11. Februar 2013

Asiatische Ameise verdrängt in den USA die Argentinische

Bisher kam keiner gegen sie an.

Die Argentinische Ameise duldete einfach keine Konkurrenz in ihrem Territorium. Sie breitete sich deshalb in der Vergangenheit überall in den USA aus und verdrängte einheimische Arten.
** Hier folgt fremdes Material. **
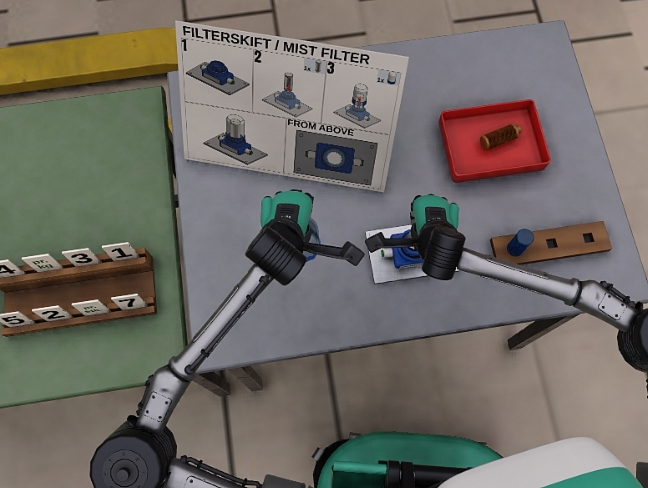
Doch dieser Vormarsch scheint gestoppt - durch den Einmarsch Asiatischer Ameisen. US-Biologen schreiben im Fachmagazin "PLOS One", die Asiatische Ameise habe die Argentinische in den vergangenen fünf Jahren aus einem Drittel ihrer Gebiete verdrängt. Der Grund: Die Asiatische Ameise halte kühlere Temperaturen besser aus. Nach der Winterpause sei sie schneller wieder in der Lage, Nachwuchs zu produzieren, und dadurch im Vorteil.
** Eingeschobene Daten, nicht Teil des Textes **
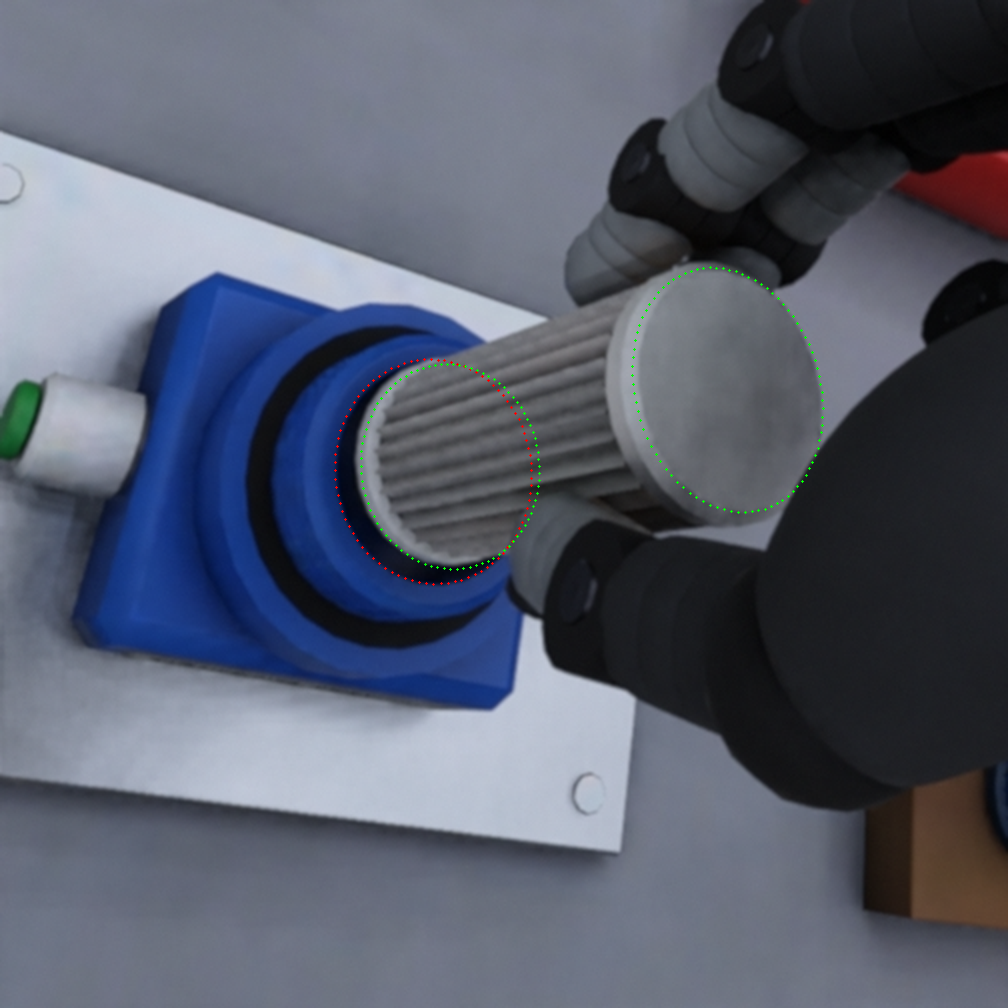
Für den Menschen ist das eine schlechte Nachricht. Denn die Asiatische Ameise hat einen giftigen Stachel, der beim Menschen zu allergischen Reaktionen führen kann.

Quelle: DRadio Wissen Lizenz: Creative Commons Licence: Namensnennung, keine kommerzielle Nutzung, keine Bearbeitung (BY-NC-CD)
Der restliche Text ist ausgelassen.